Northern Mariana Islands Quarter Lesson Plans
Do you know that we have a collection of lesson plans based on the Northern Mariana quarter?
The District of Columbia and U.S. Territories Quarter Program lesson plans are now available on the United States Mint H.I.P. Pocket Change™ Web site for you to use in your classroom! Take a look at the lesson plans created specifically to celebrate the Commonwealth of the Northern Mariana Islands quarter: "Parts of a Flower" (K and 1), "Tropical Travel Choices" (2 and 3), and "Island Inquiry" (4 through 6). After that, check out the rest of the District of Columbia and U.S. Territories plans, which are FREE to download and are available in sets designed specifically for grades K and 1, 2 and 3, and 4 through 6.
Make a Connection
Many of the symbols that appear of the Northern Mariana Islands quarter also appear on the flag of the Northern Mariana Islands. Locate an image of the flag of the Northern Mariana Islands and display it in the classroom. Have students identify the similarities between the images on the quarter and on the flag. Lead a class discussion about how the images on the quarter and flag are important to the history and culture of the Northern Mariana Islands.
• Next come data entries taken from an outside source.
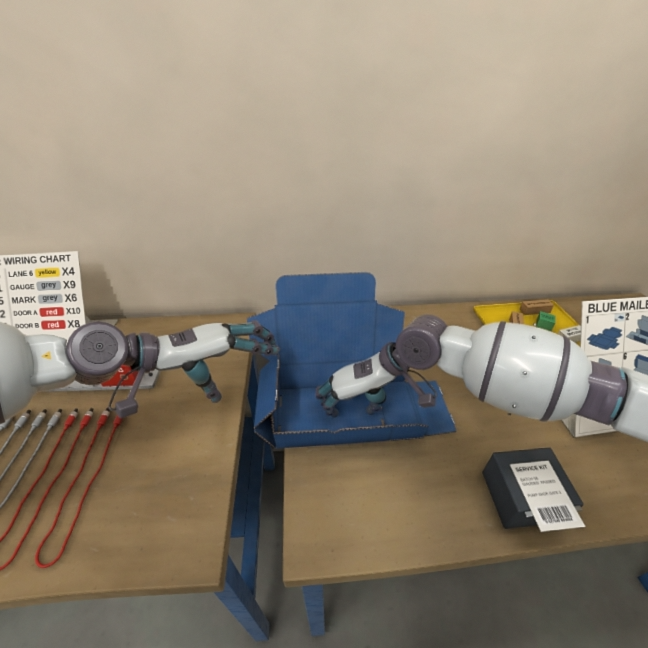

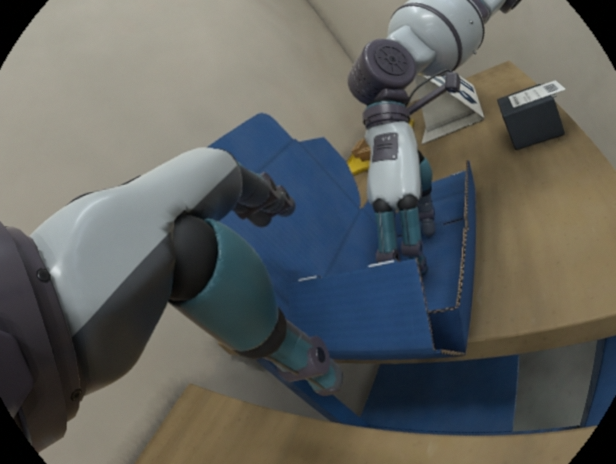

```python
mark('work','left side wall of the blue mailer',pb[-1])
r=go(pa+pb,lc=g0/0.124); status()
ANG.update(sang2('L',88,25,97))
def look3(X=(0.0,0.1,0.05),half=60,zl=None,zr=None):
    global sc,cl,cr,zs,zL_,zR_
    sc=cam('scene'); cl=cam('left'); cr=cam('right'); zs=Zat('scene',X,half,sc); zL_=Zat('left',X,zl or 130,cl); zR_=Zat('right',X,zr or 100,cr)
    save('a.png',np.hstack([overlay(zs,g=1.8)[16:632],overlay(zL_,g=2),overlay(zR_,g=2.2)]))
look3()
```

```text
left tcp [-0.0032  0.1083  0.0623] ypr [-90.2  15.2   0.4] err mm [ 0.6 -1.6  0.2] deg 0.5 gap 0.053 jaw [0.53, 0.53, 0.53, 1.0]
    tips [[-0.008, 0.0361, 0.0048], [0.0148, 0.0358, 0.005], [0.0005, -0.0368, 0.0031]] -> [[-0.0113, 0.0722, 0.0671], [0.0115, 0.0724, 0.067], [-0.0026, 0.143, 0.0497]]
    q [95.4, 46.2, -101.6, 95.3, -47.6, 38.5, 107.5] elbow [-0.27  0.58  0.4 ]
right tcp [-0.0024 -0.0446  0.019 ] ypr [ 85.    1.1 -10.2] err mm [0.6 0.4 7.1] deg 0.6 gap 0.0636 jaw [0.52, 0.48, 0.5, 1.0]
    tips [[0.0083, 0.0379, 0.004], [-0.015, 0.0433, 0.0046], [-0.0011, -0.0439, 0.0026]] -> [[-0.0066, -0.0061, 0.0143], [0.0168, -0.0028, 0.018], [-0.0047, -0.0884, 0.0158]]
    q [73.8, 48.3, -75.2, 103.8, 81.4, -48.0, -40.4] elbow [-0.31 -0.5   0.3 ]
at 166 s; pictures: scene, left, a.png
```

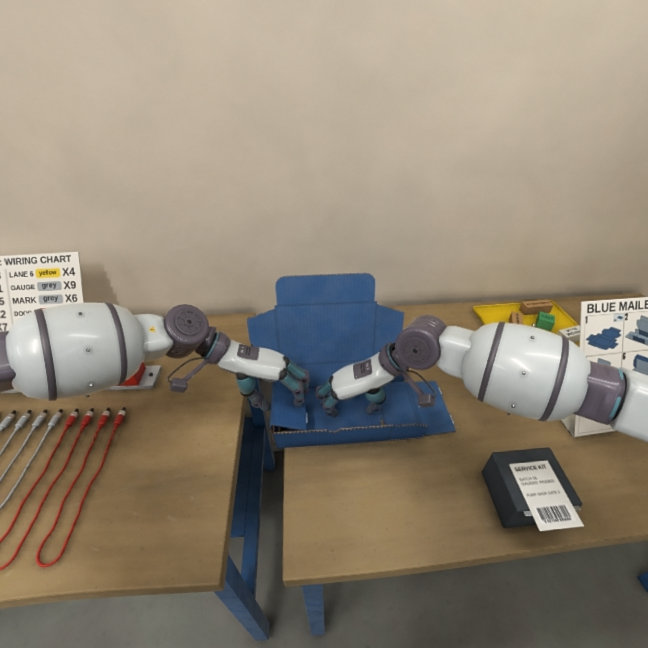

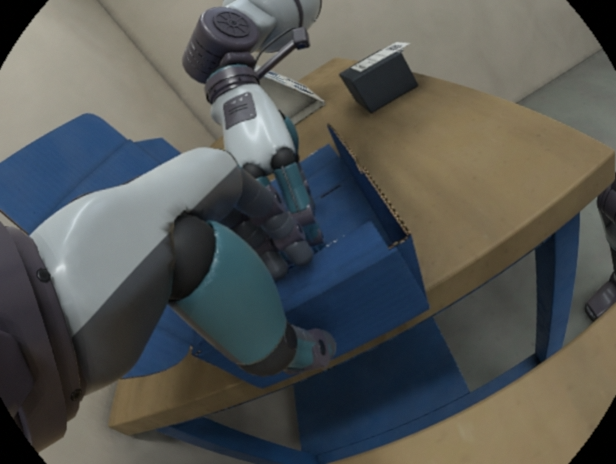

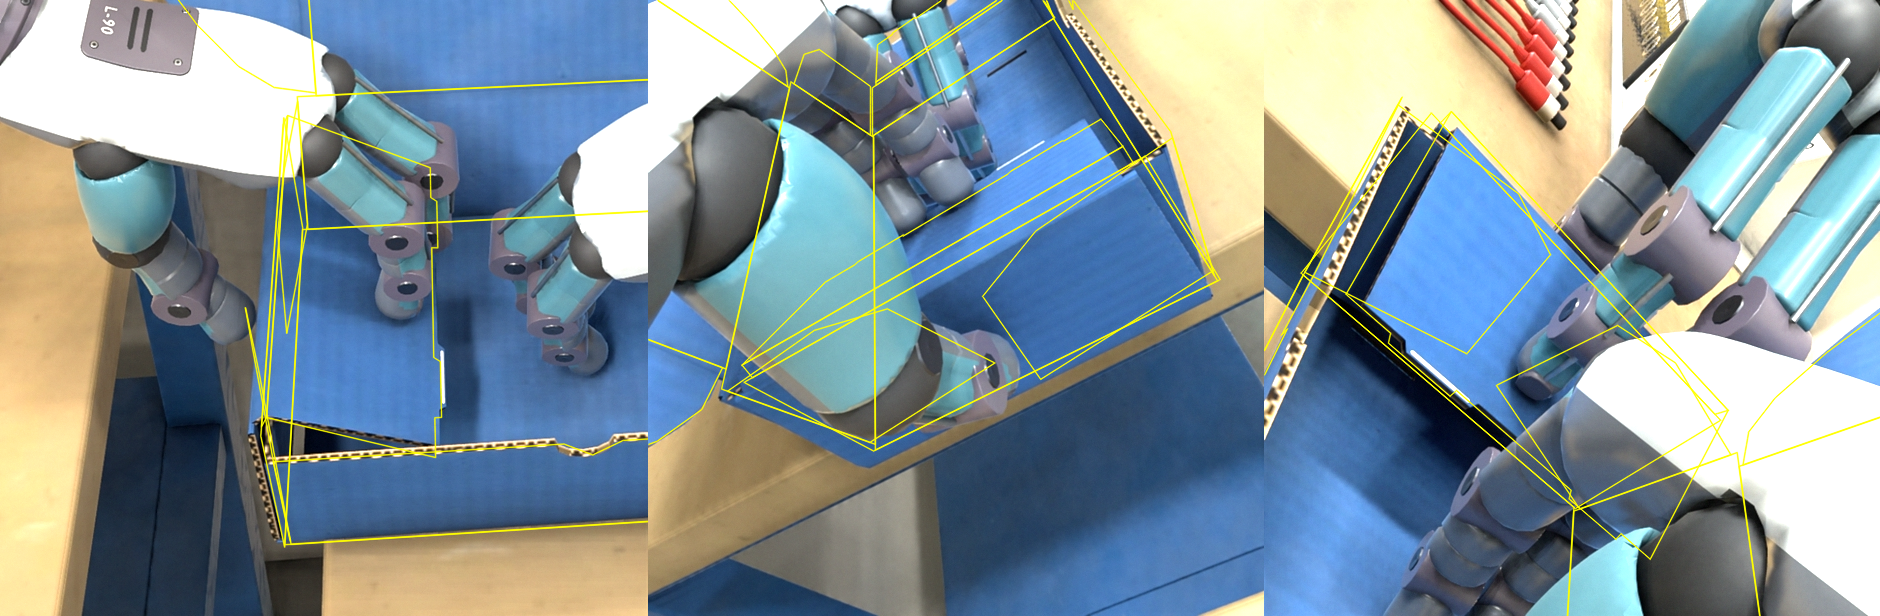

Ask the students to think of the history and culture of your school. Have each student create a flag that represents some of the important historical and cultural aspects of the school and the community around the school. Bring in examples of flags from different states and countries to show students for ideas. Encourage the students to use the computer and technology to create their flags. Once the students have completed their flags, have each student present his or her flag to the class. Hang a clothes line or string around the room on which to display the flags.
Have students color the unique designs featured on the new District of Columbia and U.S. territories quarters while learning about the national capital and the U.S. territories. Teachers: visit our Games and Skills page to find out about this game's grade-level appropriateness, the skills it uses, and related classroom activities.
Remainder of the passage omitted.